La Turchia gonfia i muscoli, ammonendo che «risponderà a qualsiasi violazione delle sue frontiere», e ottiene il massimo sostegno possibile da parte della Nato che, per bocca del suo segretario Rasmussen, non si è limitata a definire «inaccettabile » l’abbattimento del cacciabombardiere turco da parte dei siriani (come già aveva fatto la Ue il giorno prima), ma ha tenuto a sottolineare: «La sicurezza dell’Alleanza è indivisibile, siamo al fianco della Turchia con fermo sostegno e spirito di grande solidarietà».
In due giorni, la Turchia ha incassato un appoggio totale da Unione Europea e Alleanza Atlantica: un successo non così scontato, se solo si ricorda che l’ultima volta che Ankara chiese e ottenne la convocazione straordinaria del Consiglio del Nord Atlantico fu in occasione dell’abbordaggio da parte israeliana della Freedom Flottilla , partita dalle coste turche con l’intento di violare il blocco di Gaza.

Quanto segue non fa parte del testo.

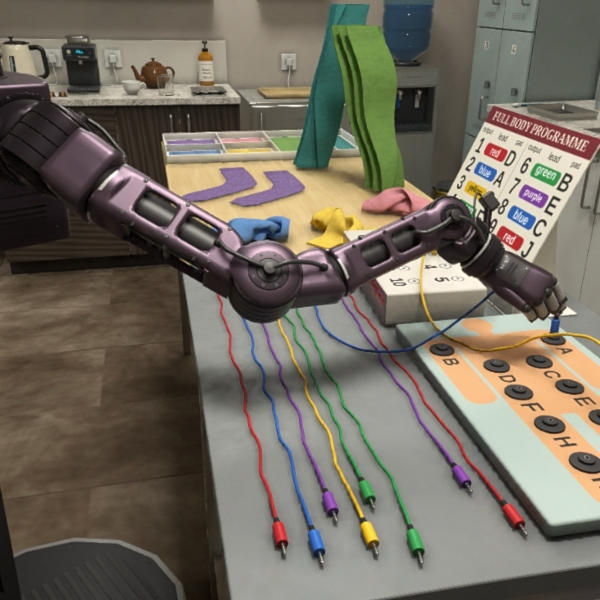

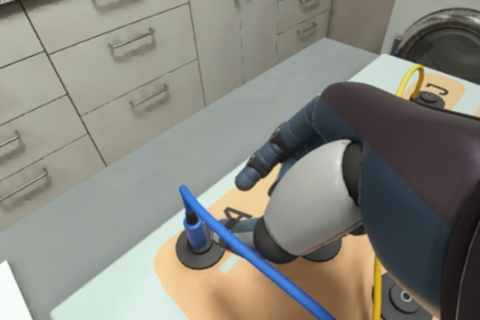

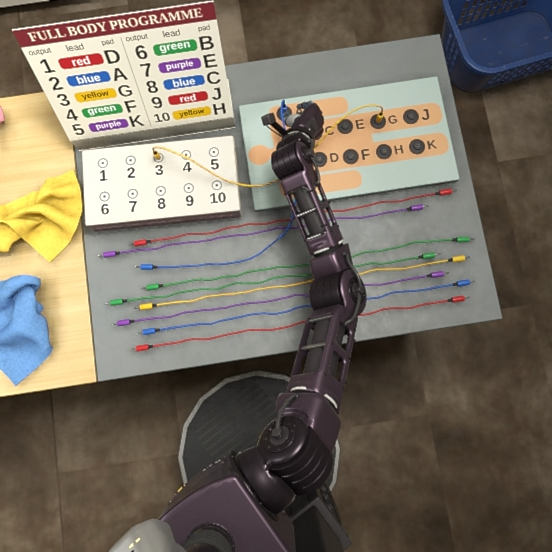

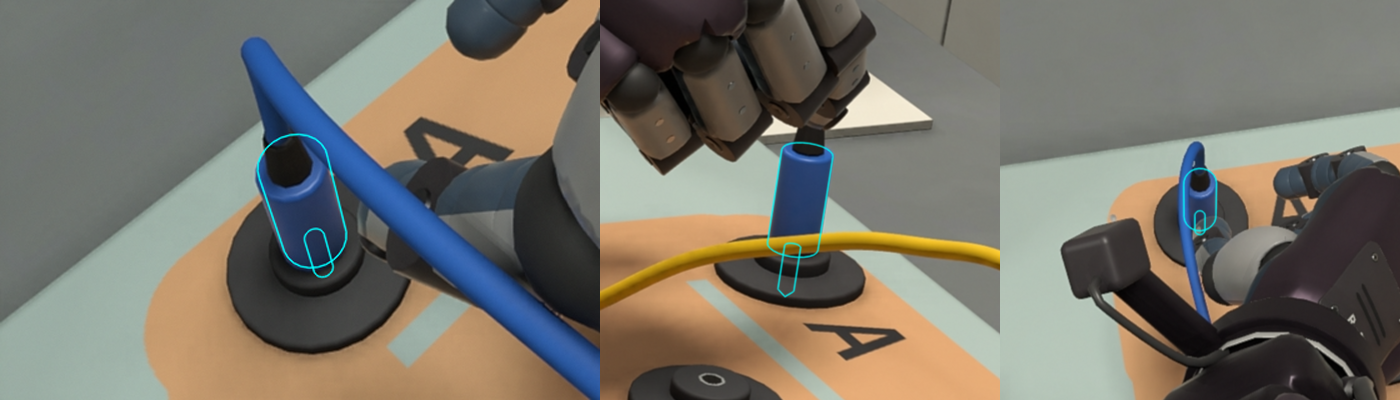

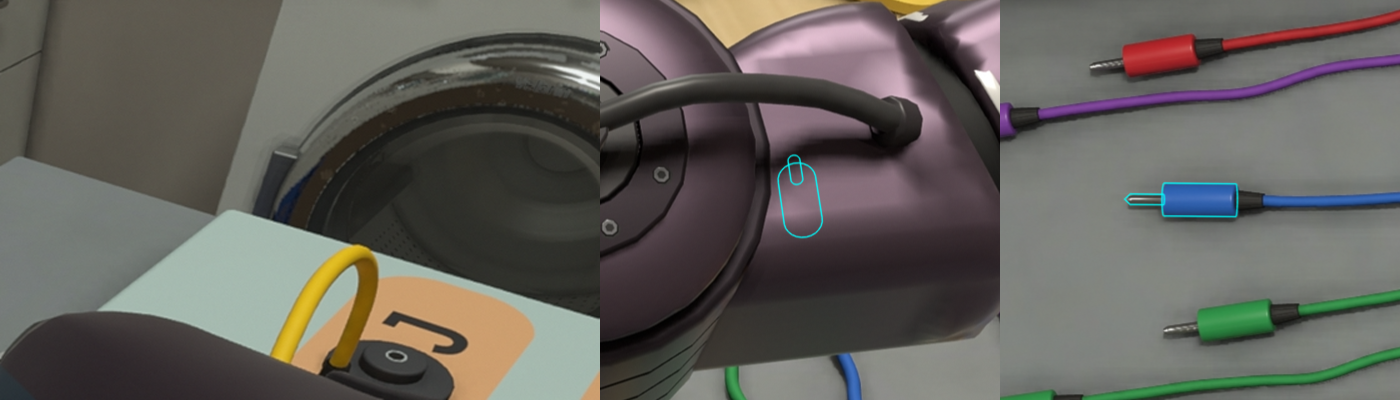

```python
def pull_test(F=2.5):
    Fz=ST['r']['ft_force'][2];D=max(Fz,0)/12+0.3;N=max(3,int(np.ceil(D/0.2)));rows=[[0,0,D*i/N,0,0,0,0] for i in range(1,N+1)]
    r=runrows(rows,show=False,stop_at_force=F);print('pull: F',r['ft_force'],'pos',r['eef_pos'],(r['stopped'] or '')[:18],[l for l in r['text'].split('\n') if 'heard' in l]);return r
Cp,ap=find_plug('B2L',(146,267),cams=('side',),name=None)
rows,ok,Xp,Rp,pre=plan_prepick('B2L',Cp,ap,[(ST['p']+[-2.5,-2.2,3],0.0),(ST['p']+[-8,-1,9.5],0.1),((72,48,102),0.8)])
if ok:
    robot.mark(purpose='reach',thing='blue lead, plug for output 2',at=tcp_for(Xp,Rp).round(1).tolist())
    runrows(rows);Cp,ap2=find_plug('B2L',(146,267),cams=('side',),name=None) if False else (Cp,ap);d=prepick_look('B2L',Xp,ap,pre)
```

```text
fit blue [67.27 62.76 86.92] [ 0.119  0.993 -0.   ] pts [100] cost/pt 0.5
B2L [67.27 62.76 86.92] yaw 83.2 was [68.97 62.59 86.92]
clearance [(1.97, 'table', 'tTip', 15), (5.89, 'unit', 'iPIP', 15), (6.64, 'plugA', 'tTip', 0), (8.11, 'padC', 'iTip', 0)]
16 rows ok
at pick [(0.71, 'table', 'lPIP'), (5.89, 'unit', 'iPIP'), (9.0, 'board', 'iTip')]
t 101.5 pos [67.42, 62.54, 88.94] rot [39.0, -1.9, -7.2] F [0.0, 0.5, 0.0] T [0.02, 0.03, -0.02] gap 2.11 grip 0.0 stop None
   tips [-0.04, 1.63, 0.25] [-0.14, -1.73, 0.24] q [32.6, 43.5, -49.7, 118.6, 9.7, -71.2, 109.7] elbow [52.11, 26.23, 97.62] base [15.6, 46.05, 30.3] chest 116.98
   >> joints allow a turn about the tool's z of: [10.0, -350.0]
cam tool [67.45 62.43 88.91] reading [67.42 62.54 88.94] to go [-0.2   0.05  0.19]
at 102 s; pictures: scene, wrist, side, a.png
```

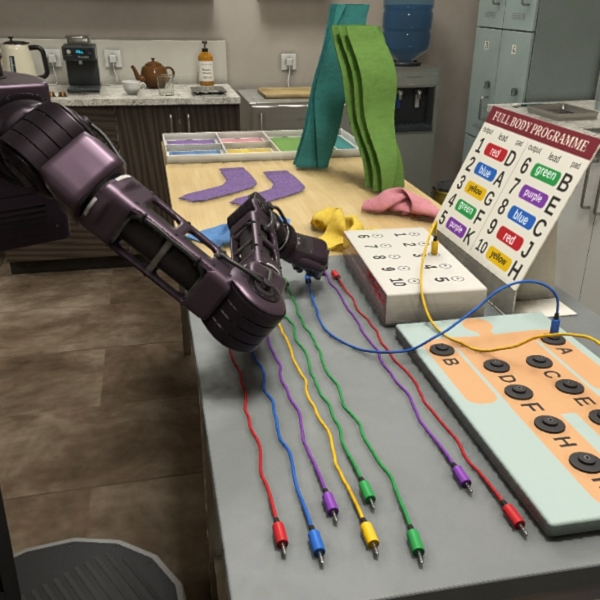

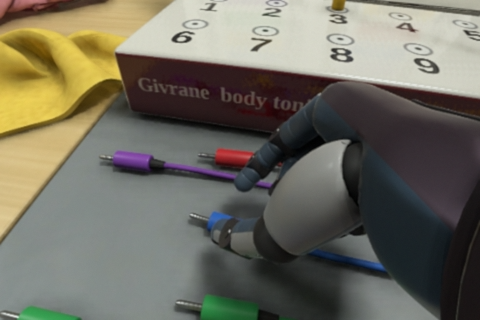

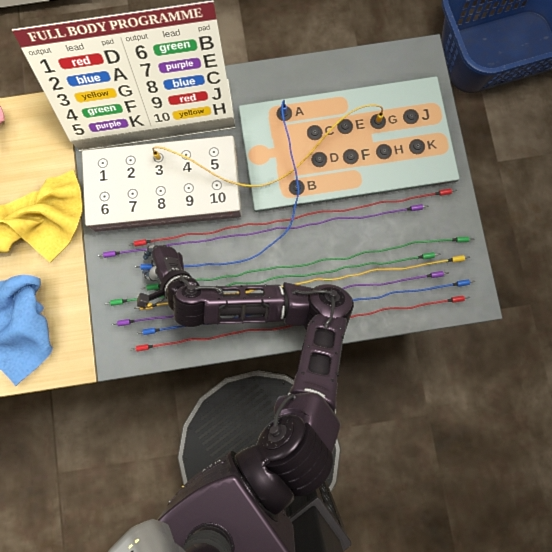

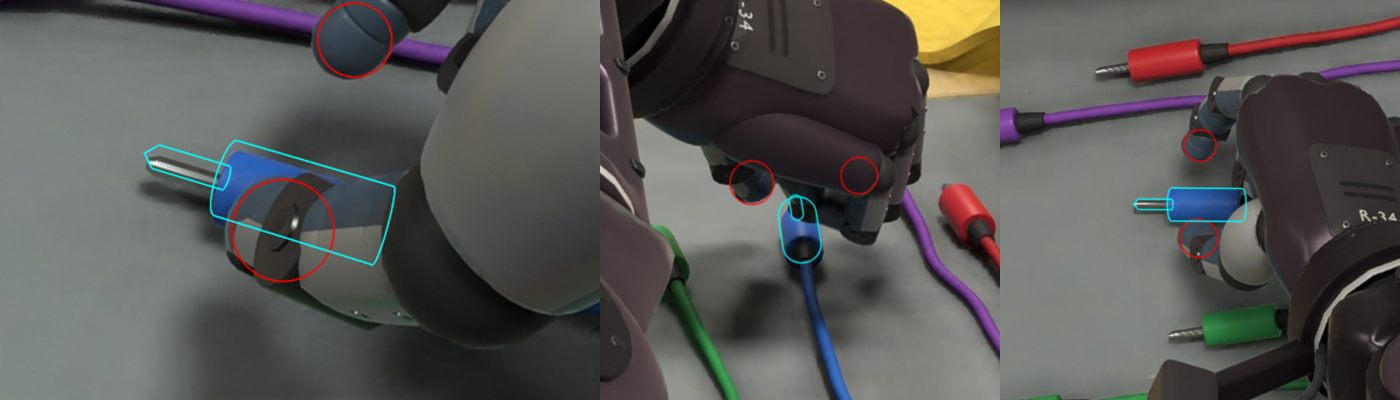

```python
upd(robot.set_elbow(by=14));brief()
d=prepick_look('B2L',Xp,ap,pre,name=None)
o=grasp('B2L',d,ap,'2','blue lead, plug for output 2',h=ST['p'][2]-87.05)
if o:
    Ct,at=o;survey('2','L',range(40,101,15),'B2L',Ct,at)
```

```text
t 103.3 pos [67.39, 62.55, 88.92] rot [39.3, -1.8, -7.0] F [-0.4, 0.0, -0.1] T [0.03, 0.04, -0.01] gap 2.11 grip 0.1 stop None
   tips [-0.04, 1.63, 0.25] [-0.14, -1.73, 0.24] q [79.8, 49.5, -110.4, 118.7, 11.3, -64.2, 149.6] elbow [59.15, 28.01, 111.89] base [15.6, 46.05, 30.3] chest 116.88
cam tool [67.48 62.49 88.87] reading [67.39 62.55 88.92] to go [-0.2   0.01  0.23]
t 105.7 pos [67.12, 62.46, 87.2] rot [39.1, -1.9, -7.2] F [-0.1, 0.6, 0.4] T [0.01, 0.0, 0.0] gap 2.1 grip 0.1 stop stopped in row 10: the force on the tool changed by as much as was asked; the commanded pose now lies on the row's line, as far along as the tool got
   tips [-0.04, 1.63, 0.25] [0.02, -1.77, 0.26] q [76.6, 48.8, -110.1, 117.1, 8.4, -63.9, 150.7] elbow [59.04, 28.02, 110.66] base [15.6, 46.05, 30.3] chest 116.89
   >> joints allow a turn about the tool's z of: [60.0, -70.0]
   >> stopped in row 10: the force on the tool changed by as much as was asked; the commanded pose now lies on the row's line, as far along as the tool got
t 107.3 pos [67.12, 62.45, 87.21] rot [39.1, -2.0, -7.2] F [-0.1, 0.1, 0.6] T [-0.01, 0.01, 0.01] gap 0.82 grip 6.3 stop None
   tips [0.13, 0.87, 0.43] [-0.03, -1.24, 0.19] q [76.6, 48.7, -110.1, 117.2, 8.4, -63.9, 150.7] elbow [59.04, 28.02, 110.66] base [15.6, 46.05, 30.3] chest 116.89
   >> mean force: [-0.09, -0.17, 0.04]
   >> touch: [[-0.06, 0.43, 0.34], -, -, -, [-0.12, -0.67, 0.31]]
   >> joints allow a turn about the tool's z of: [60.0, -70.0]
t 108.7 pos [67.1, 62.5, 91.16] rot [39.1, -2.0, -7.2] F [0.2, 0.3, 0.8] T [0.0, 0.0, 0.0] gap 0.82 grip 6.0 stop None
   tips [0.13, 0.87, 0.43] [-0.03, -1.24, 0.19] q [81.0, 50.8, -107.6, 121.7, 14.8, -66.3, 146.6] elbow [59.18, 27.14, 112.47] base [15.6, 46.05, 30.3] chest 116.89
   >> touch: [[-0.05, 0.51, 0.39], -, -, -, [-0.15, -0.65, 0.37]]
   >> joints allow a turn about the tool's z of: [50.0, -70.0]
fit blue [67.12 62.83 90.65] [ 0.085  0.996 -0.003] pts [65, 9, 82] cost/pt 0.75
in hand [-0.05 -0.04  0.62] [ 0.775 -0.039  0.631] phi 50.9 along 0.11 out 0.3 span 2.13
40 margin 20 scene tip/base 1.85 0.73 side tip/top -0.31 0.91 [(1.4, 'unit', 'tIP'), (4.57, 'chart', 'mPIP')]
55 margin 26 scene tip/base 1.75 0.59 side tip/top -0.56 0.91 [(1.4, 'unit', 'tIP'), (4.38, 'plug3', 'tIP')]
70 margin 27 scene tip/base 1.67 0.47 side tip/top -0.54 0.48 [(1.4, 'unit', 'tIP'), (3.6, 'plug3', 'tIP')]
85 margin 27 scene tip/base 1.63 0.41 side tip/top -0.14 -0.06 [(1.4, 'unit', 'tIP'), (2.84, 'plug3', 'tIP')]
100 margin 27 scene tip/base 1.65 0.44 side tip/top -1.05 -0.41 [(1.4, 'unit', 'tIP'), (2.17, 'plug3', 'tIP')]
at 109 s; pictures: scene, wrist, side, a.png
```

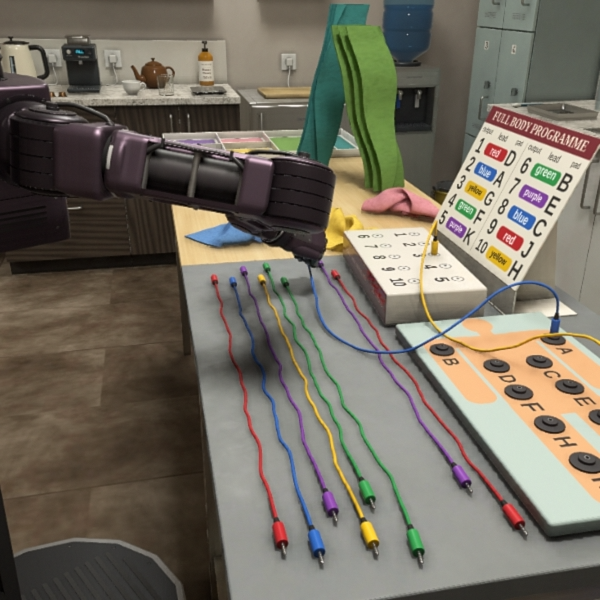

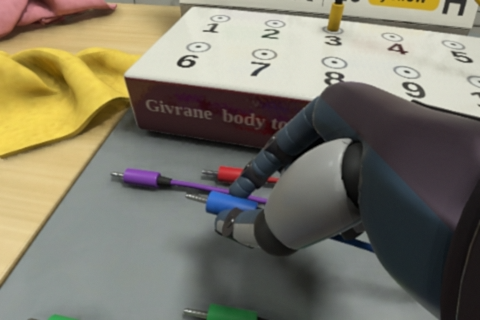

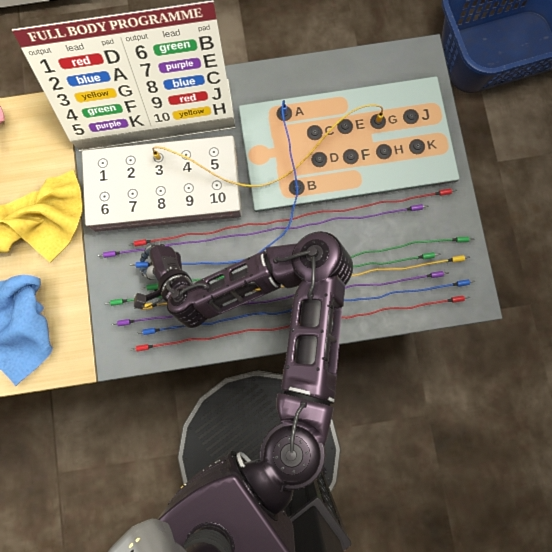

Allora, di fatto, il Consiglio condannò la Turchia ed espresse solidarietà a Israele...
Il premier Erdogan può dunque rallegrarsi della vittoria diplomatica conseguita, tanto più per l’assenza di un reale ammonimento a mostrarsi «più prudente» nel suo patronage dell’opposizione al regime di Bashar Assad, fino a pochi mesi orsono, ricordiamocelo, trattato con amicizia e considerazione dal governo turco. Se non è un esplicito riconoscimento delle aspirazioni regionali della Turchia, poco ci manca. Detto questo, occorre sgombrare il campo da qualsiasi equivoco: nonostante i moniti e la conseguente revisione delle regole di ingaggio ai confini, Ankara non desidera un’escalation militare; non la desidera certo Damasco, e nessun Paese della Nato ha intenzione di essere coinvolto in un confronto con la Siria dalle conseguenze imprevedibili.
Come è stato più volte ribadito, il precedente libico è inapplicabile: non solo perché proprio l’appoggio attivo alla resistenza di Tripoli ha messo impietosamente in luce i limiti e l’affaticamento della macchina militare dell’Alleanza (usurata da oltre 10 anni di guerra in Afghanistan); ma anche per una considerazione politico-geografica molto semplice. La Siria non è la Libia: se quest’ultima rappresentava una sorta di vicolo cieco del sistema mediterraneo – tale da impedire che le conseguenze di quanto avvenisse nel Paese potessero avere effettive conseguenze nella regione –, Damasco è invece un vero hub strategico. Le ambizioni iraniane, turche esaudite, l’irrisolto conflitto arabo-israeliano, il precario equilibrio del Libano, le aspirazioni russe a un ruolo mediorientale: tutto questo fascio di relazioni passa attraverso la Siria.
Al quartier generale della Nato sono peraltro piuttosto preoccupati della piega che l’internazionalizzazione della crisi siriana potrebbe prendere. Certo, «internazionalizzare la crisi» ha rappresentato il mantra che l’Occidente e l’Onu hanno continuamente recitato in questi mesi. In tale direzione vanno interpretati tanto l’invio (fallimentare) degli osservatori Onu per la «verifica del rispetto della tregua» (sic) tra regime e insorti, quanto la missione complessiva di Kofi Annan. Ma l’auspico di una internazionalizzazione della crisi siriana non ha mai voluto alludere a un intervento militare o all’ipotesi di sovrapposizione di un conflitto regionale a quello civile in corso.
Nelle ore immediatamente successive all’incidente, fonti dell’opposizione siriana hanno anche ventilato l’ipotesi, che l’abbattimento del Phantom turco potesse essere stato realizzato dalle batterie missilistiche russe poste a protezione della base di Tartus. Si tratta di voci quasi certamente prive di fondamento, che però rivelano un fatto noto: Mosca non consentirebbe un’azione militare contro il suo imbarazzante alleato, neppure se questa avvenisse nella forma di escalation di scontri di confine.
Per quanto possa turbarci l’assistere impotenti al quotidiano carnaio siriano, la comunità internazionale è sostanzialmente impotente – perché divisa – e soltanto dall’interno della Siria potrà arrivare la soluzione a una guerra civile che, anche per questo, si preannuncia ancora lunga e sanguinosa.